Damas: For patrons, we offer a place to reminisce about memories of the malls — what used to be there, experiences they had there, stuff like that. I think that the site offers mall management an outlet to really see how people are engaging with their properties. Allowing the mall developers to really see inside the minds of their customers, see what they're saying about the malls, and how they connect with those properties is a valuable thing. We don’t approach Labelscar from a preservationist angle, per se, but I feel that bringing in this level of personification may hopefully someday cause developers to take a step back and say “hey, wait, maybe we should try and save this place, or revitalize it without ruining it.”
Meriden Mall (later "Meriden Hub"), Meriden, CT. - Photo courtesy Jason Damas. - Photo courtesy Jason Damas
DigitalJournal.com: On the Labelscar site, you wrote “many of these places that were crucial to many people's lives are now gone.” How so? Have derelict malls affected you personally?
Damas: Absolutely. Many of the malls that I have childhood memories at are either gone or significantly damaged. My hometown mall — which was never great — was torn down in 1998. The Rhode Island Mall, which was my very favorite mall growing up, still stands, and is still open. But it has only about ten stores out of 100 originally remaining inside, and a significant chunk of the mall itself was removed to put in two big-box stores (Kohl’s and Wal-Mart) that do not have entrances into the mall, causing most of the mall’s core to die out. Another of Rhode Island’s malls, the Lincoln Mall, has been almost entirely replaced by a big-box center. These are all places where I actually made some of my best childhood memories. It may seem silly to some people, but ask anyone around my age and they’ll tell you similar stories.

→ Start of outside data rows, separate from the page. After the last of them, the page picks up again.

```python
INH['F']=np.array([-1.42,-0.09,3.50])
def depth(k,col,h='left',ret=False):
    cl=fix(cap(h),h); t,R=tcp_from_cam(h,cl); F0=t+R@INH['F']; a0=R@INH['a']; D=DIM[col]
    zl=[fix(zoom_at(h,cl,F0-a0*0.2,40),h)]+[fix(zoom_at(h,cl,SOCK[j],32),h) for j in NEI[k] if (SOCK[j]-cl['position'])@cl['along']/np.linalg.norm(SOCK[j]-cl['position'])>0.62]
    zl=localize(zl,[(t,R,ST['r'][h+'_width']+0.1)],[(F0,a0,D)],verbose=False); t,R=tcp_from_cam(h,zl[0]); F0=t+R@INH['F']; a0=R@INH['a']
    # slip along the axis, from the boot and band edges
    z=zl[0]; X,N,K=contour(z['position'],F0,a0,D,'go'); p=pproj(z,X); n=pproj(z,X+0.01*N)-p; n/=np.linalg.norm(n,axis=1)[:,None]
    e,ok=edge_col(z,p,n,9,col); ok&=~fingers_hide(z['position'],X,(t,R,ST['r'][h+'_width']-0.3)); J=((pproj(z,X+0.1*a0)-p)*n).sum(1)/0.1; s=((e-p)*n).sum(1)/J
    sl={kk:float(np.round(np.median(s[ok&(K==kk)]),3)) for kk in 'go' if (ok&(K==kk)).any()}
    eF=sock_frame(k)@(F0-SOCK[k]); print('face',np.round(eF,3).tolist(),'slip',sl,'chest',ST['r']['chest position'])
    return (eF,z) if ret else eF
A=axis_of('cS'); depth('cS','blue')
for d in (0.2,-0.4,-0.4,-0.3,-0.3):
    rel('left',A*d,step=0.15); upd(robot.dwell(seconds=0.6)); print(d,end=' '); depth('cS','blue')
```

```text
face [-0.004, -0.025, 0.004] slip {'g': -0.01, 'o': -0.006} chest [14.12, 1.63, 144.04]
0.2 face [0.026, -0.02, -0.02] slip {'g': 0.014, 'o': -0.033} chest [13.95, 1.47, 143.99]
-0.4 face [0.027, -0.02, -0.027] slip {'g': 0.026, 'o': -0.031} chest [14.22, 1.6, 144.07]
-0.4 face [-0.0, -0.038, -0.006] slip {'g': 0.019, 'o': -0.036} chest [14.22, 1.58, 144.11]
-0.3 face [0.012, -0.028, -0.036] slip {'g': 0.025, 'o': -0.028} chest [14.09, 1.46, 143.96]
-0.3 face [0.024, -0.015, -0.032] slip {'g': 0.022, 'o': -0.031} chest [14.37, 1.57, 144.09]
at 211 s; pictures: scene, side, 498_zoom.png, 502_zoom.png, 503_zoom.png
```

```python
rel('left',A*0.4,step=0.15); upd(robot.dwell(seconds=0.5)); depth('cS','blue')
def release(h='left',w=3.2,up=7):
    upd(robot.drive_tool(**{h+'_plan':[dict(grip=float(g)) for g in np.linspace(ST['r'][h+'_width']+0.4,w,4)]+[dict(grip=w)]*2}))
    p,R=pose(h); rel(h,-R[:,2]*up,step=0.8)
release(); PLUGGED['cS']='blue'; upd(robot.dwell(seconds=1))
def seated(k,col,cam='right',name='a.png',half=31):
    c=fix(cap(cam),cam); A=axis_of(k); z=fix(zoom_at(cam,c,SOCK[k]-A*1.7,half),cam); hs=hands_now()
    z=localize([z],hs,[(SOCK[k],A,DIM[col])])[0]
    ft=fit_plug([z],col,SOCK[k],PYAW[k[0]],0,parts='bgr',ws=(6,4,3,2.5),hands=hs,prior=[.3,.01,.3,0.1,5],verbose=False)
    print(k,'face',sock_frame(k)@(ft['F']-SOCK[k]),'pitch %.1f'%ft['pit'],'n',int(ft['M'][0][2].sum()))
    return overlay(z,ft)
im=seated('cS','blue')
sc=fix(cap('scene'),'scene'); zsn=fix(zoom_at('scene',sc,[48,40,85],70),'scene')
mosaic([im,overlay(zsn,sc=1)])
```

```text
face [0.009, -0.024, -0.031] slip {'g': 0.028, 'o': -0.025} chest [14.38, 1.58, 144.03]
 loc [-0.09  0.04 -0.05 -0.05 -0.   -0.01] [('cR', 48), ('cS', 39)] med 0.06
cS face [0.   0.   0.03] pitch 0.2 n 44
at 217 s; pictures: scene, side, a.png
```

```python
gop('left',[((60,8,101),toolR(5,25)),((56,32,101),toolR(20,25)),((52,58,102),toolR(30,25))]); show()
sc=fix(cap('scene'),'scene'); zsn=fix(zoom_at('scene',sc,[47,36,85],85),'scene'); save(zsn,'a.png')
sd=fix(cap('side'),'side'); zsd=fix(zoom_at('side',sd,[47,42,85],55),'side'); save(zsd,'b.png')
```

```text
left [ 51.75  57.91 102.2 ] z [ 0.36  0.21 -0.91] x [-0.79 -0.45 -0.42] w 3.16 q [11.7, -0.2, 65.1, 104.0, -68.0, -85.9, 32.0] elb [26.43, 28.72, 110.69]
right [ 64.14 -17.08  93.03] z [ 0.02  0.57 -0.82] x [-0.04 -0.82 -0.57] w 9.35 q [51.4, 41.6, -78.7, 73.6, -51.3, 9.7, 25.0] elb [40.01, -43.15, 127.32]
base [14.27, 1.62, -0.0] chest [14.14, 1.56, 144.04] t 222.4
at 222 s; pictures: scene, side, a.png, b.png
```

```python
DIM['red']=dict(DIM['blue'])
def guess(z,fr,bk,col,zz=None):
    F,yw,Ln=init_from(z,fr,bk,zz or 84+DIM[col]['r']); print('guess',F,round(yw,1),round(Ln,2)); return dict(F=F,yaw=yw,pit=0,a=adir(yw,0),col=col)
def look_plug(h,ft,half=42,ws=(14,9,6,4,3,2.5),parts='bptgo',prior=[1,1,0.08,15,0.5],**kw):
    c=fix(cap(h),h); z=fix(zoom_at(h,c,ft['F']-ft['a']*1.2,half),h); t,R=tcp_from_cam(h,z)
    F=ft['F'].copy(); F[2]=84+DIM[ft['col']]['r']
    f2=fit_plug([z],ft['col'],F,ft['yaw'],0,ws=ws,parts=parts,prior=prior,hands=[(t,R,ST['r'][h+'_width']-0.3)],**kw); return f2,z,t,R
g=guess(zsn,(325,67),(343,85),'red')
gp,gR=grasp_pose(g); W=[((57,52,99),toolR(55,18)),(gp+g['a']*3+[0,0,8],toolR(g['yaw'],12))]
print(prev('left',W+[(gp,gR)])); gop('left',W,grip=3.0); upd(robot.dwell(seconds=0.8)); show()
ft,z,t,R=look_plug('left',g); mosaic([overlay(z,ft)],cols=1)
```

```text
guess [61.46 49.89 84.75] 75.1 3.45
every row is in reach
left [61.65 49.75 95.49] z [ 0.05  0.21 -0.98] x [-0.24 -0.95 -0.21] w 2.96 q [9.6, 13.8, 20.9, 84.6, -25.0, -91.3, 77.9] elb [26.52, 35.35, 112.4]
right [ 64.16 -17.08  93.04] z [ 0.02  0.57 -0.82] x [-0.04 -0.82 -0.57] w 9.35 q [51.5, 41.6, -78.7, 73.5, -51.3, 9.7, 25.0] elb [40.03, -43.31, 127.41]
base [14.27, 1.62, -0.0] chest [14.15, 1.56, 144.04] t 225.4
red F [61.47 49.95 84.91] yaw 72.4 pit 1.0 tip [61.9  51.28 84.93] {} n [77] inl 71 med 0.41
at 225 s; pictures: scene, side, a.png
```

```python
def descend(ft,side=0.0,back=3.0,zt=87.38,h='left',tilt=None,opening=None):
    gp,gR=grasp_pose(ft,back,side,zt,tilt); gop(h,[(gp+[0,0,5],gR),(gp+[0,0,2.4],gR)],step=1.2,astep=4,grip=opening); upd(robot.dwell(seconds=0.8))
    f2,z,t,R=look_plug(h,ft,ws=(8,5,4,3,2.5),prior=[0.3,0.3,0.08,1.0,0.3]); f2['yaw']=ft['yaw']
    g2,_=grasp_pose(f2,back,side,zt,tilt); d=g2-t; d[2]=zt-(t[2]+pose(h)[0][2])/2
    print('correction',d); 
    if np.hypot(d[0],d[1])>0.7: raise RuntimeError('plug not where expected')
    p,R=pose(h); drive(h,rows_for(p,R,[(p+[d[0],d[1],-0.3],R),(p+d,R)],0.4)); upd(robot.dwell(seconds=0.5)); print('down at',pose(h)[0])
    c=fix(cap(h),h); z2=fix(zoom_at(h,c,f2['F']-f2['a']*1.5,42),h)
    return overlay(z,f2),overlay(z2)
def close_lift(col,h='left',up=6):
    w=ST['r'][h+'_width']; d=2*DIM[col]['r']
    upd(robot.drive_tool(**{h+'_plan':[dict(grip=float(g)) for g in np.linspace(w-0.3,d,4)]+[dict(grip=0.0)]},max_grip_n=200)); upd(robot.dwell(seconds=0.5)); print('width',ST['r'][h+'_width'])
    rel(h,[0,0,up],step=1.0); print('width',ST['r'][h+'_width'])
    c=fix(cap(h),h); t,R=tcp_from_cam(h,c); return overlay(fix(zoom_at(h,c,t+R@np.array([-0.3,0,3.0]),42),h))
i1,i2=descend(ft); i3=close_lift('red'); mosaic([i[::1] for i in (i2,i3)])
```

Jefferson Square Mall, Joliet, ILL
DigitalJournal.com: Some people criticize malls for contributing to America’s consumerist culture and ho-hum cookie-cutter retail experience. Do you agree or disagree?
Damas: To some extent, I do. There’s no arguing that malls helped pave the way for fairly homogeneous national chains to replace more unique retail institutions. But I don’t think they’re the main culprit, either. A mall with space for, say, 100 stores, and one that incorporates well-planned quasi-public spaces and other uses does at least create room for some variety. When malls were first developed, they contained many local and regional stores, and this is something that has very regrettably gone by the wayside. I hate that when I visit malls in other parts of the country now, they mostly all have the same exact stores. It wasn’t this bad several years ago, before the big Federated-May merger.
But all of this is still preferable to big-box centers, to pick on a popular target. Those places lack any real sense of place, and tend to feature the same six or so chain stores in massive, impersonal, identical settings. Shopping malls at least had a certain grandness and sense of place, with room for a diverse array of stores. A Wal-Mart is a Wal-Mart is a Wal-Mart. So malls were really just a step along the journey, and now we’re finding that we’re seeing more homogenization and consolidation to a point that the malls themselves are kind of obsolete.